Les récentes élections du Venezuela ont permis la victoire du parti que dirige le président Betancour. D’autre part, peu auparavant, le président Kennedy avait été assassiné.
Le commentaire classique que nous avons lu en ce qui concerne le second événement est que c’était là les risques du métier, et que Kennedy avait été victime de son propre régime, puisque son assassin était un ancien « marine ». Il fallait bien maintenir la tradition, même avec des arguments qui ne résistent pas à l’analyse. Car l’attentat politique est rarement le fait d’hommes qui sont le fruit du régime attaqué à travers ses représentants. Caserio ne fut pas « conditionné » par l’armée française, pas plus que les exécuteurs du président du Conseil Eduardo Dato ne l’avaient été par le parti monarchiste conservateur espagnol sous le régime d’Alphonse
Quoi qu’il en soit, la réaction des camarades avec qui nous avons parlé de cet attentat a été exactement la nôtre : nous ne pouvons que regretter la mort de Kennedy, non parce que nous défendons un gouvernant pour être tel, mais parce que dans la situation actuelle du monde, certains hommes placés aux leviers de commande de la politique internationale peuvent jouer un rôle déterminant en ce qui concerne le sort de la planète entière.
Ceux-là mêmes qui font campagne contre Franco et le franquisme savent très bien que, si le despote s’en va demain, d’autres gouvernants le remplaceront.

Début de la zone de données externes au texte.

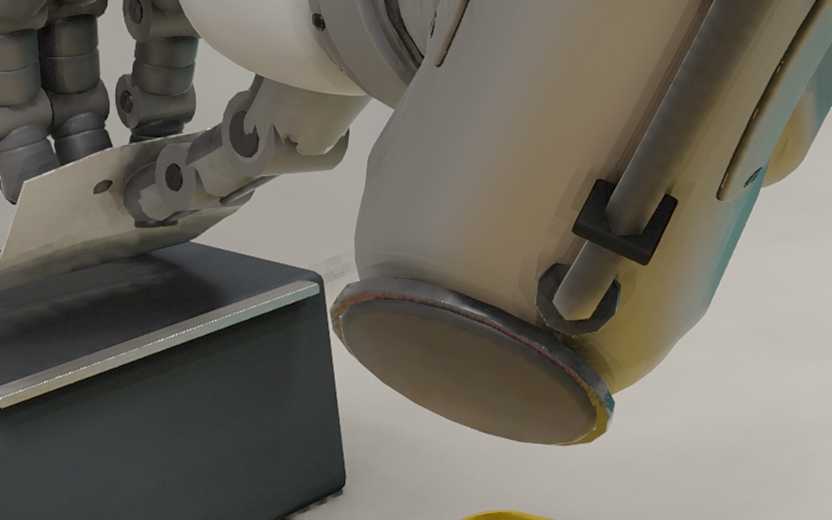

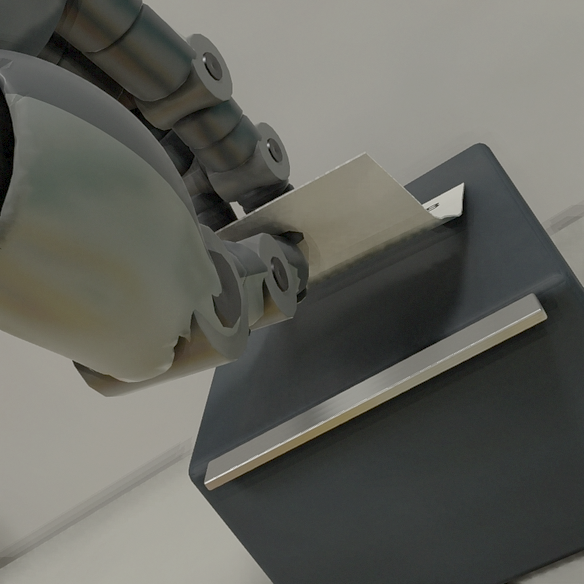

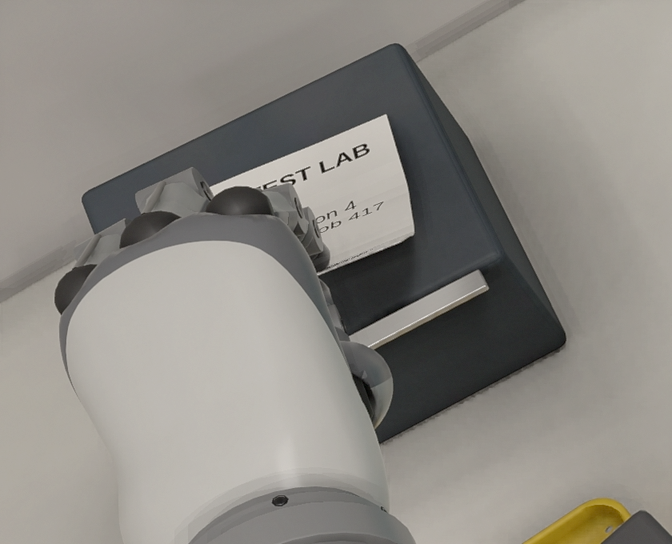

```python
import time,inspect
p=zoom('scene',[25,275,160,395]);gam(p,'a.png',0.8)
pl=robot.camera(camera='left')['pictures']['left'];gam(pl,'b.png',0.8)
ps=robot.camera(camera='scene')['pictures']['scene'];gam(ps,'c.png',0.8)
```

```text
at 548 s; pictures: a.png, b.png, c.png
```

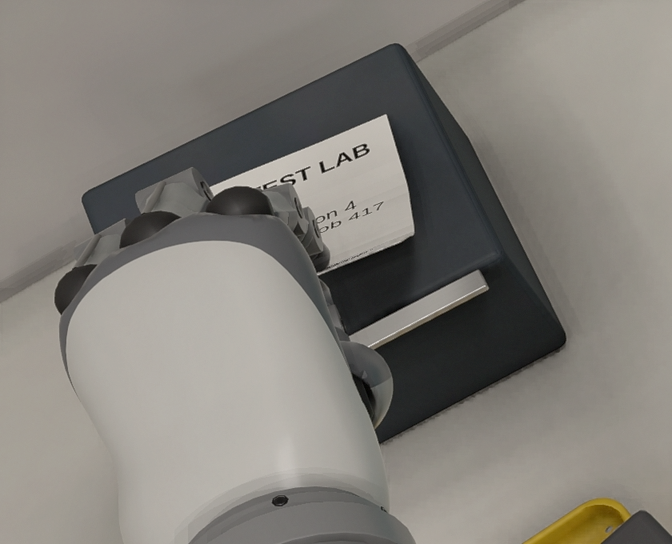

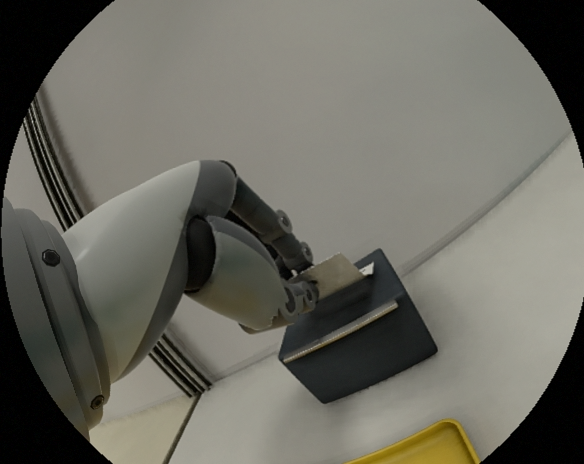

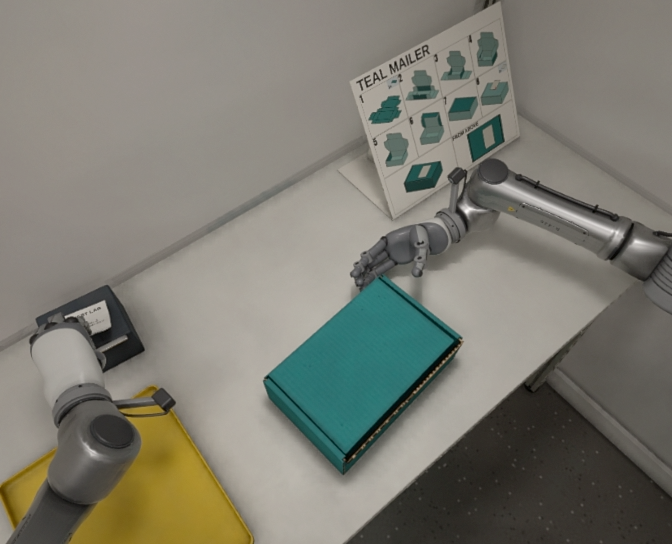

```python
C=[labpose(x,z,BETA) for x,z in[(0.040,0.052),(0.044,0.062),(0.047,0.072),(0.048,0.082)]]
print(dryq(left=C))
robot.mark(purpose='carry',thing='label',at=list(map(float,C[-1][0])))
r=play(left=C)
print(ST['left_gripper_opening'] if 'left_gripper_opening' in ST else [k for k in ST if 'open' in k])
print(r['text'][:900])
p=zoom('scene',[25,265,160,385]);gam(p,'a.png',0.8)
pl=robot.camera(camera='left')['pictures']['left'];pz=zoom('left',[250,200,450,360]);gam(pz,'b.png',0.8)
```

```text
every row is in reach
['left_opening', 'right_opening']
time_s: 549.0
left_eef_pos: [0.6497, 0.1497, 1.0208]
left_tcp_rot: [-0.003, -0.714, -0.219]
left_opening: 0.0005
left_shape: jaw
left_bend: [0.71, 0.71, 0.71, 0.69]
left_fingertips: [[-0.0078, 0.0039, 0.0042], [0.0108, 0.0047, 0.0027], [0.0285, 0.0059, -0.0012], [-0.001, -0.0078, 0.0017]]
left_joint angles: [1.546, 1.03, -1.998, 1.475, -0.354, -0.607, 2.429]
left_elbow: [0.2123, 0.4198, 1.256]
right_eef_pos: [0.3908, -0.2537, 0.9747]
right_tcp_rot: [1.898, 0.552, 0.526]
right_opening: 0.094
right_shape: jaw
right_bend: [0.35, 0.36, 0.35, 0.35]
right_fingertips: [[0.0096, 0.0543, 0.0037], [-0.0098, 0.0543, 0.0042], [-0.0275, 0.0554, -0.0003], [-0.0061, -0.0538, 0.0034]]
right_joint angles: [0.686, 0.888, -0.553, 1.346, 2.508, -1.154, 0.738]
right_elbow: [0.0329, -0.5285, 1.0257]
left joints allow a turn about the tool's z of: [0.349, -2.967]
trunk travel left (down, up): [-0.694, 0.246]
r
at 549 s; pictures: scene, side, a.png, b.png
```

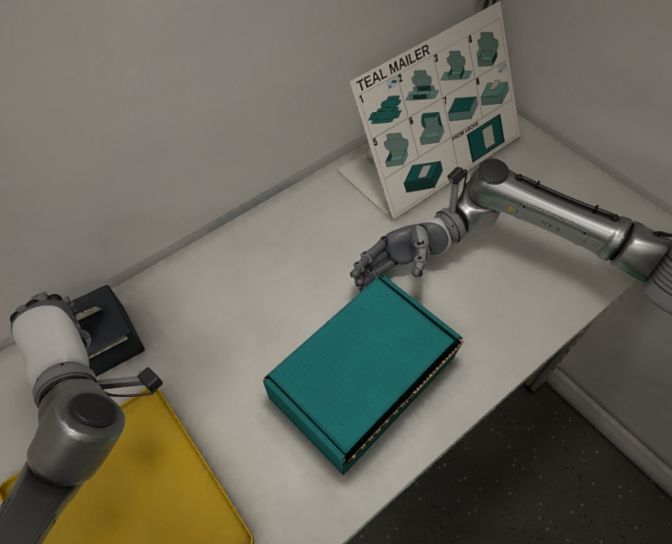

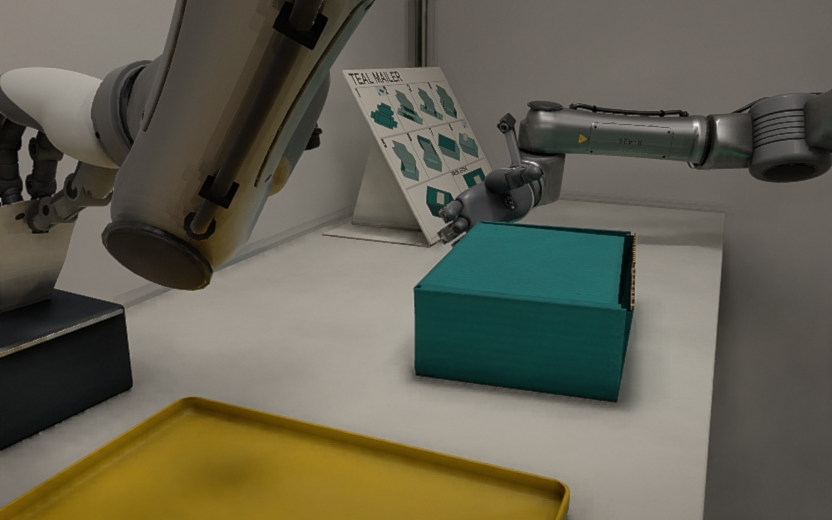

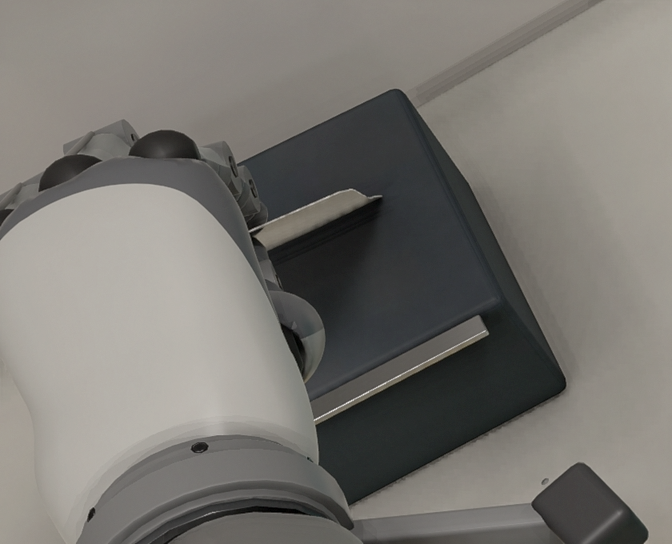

Nous ne disons pas pour cela qu’ils font campagne pour ces gouvernants ; ils font campagne contre l’oppression et pour plus de liberté, ce qui n’est pas la même chose. Et ils sont très heureux de profiter de cette liberté. Au-dessus de la tête de l’homme abattu, c’est cela qui nous intéresse. Car c’est un mensonge démagogique qu’affirmer que tous les gouvernants sont les mêmes. Il est une vieille phraséologie qu’un peu de bon sens devrait bannir.
Le cas des élections vénézuéliennes est très ressemblant. Au Venezuela, les castristes mènent contre le régime libéral, avec l’armée spécialement organisée et ravitaillée par Castro, une lutte implacable, qui a déjà causé de nombreuses victimes. Si ces gens triomphaient, nous aurions une dictature dite populaire, qui anéantirait tous les mécontents et causerait, comme à Cuba, un recul humain effrayant, avec les répercussions que l’on suppose sur le standard de vie de la population. Mais si l’attaque au seul régime politique qui, depuis la naissance de la nation, a pu terminer l’exercice du pouvoir sans qu’intervienne une dictature conservatrice ou militaire devient dangereuse, la seule perspective serait la prise du pouvoir par l’armée, avec les conséquences traditionnelles. On provoquerait – et l’on provoque sciemment, semble-t-il – la contre-révolution réactionnaire afin de justifier par la suite un front unique dont on prendra la direction. Faux calcul.
Agir révolutionnairement implique autre chose que se lancer au combat en aveugles, et l’on peut desservir la cause que l’on prétend défendre par manque de calcul des différents facteurs entrant en jeu.
L’histoire est plus complexe que ne le comprend un certain simplisme qui a trop dominé dans le camp révolutionnaire. Il serait temps qu’on s’en aperçoive.